Stagnacja w sercu IBM. Gigant ukrywa poważny problem

1 dzień temu
Zdjęcie: ibm


IBM od lat konsekwentnie repozycjonuje się jako firma „AI-first”, budując narrację wokół integracji sztucznej inteligencji z klasyczną infrastrukturą. Wyniki za drugi kwartał 2025 roku pokazują jednak, iż choćby najlepiej zaprojektowana transformacja może nie rozwiązać głębszych problemów strukturalnych – szczególnie w obszarze oprogramowania.
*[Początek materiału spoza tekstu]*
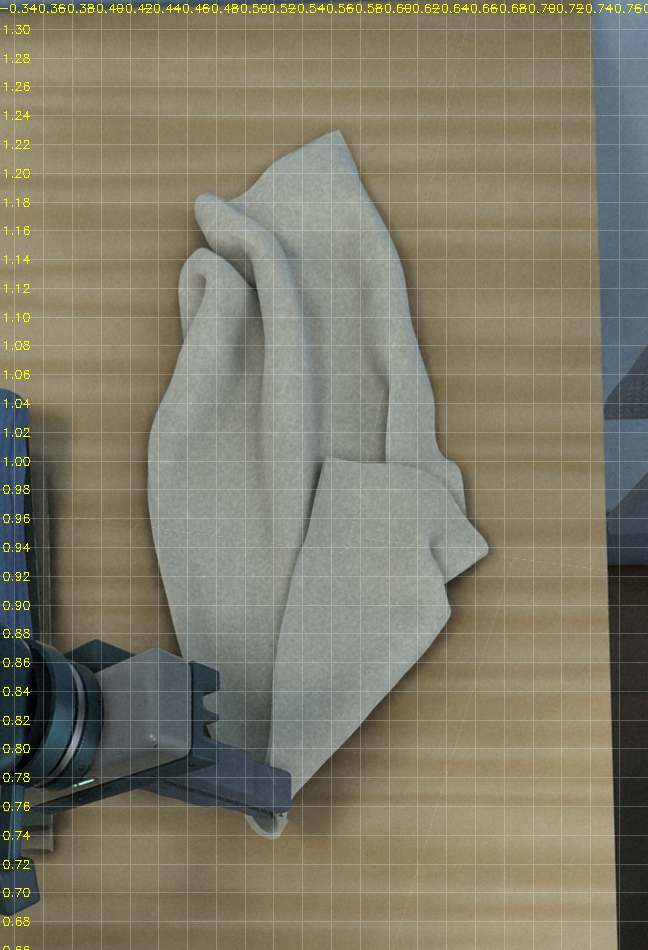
Choć IBM przekroczył oczekiwania analityków pod względem całkowitych przychodów (16,98 mld USD) i zysków operacyjnych (2,80 USD na akcję), firma nie była w stanie przekonać rynku co do stabilności wzrostu w najbardziej strategicznych liniach biznesowych. Segment infrastruktury – wsparty rosnącym popytem na nowe mainframe z funkcjami AI – przyniósł 4,14 mld USD przychodu, co stanowi jedno z lepszych osiągnięć kwartału. Ale to nie hardware miał być dziś motorem wzrostu IBM.

Oprogramowanie, które od lat stanowiło najpewniejszy filar przychodów firmy, nie dostarczyło wyników na poziomie oczekiwań. 7,39 mld USD sprzedaży w tym segmencie to symboliczne niedobicie prognoz, ale istotne w kontekście narracji IBM jako dostawcy nowoczesnych rozwiązań biznesowych. Firma wskazuje, iż klienci przesuwają środki z usług transakcyjnych – typowo obsługiwanych przez software – na zakup nowego sprzętu, co tymczasowo wypacza obraz popytu. Tyle iż to tłumaczenie nie adresuje głębszego problemu: stagnacji innowacyjnej w ofercie oprogramowania.
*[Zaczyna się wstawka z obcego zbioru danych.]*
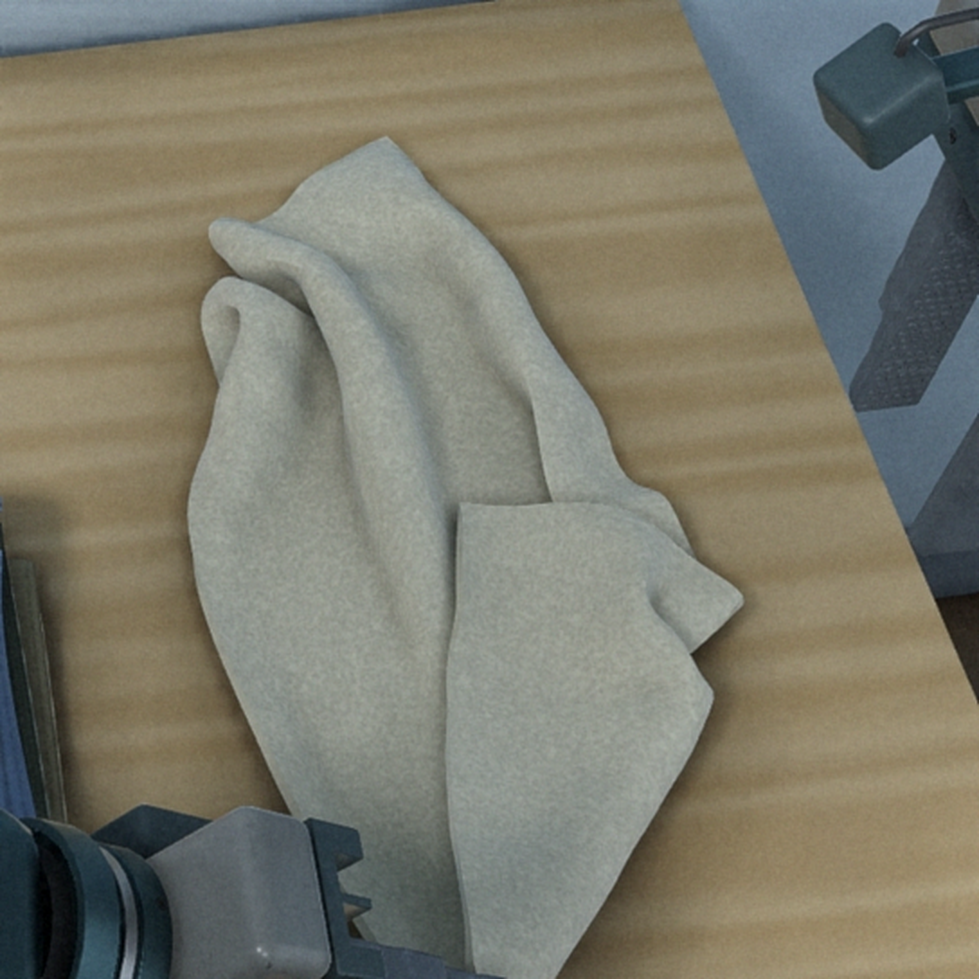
Z kolei dział konsultingu po raz pierwszy od sześciu kwartałów zanotował wzrost (3%), co pokazuje, iż rynek szuka wiedzy w obszarze AI. Jednak sam IBM jest ostrożny w ocenie, na ile ten trend przełoży się na trwały wzrost.

Warto odnotować, iż firma nie przedstawiła prognoz na trzeci kwartał, kontynuując politykę ograniczonej transparentności zapoczątkowaną w kwietniu. To sygnał, iż zarząd nie ma pełnej pewności co do kierunku rozwoju popytu w krótkim terminie.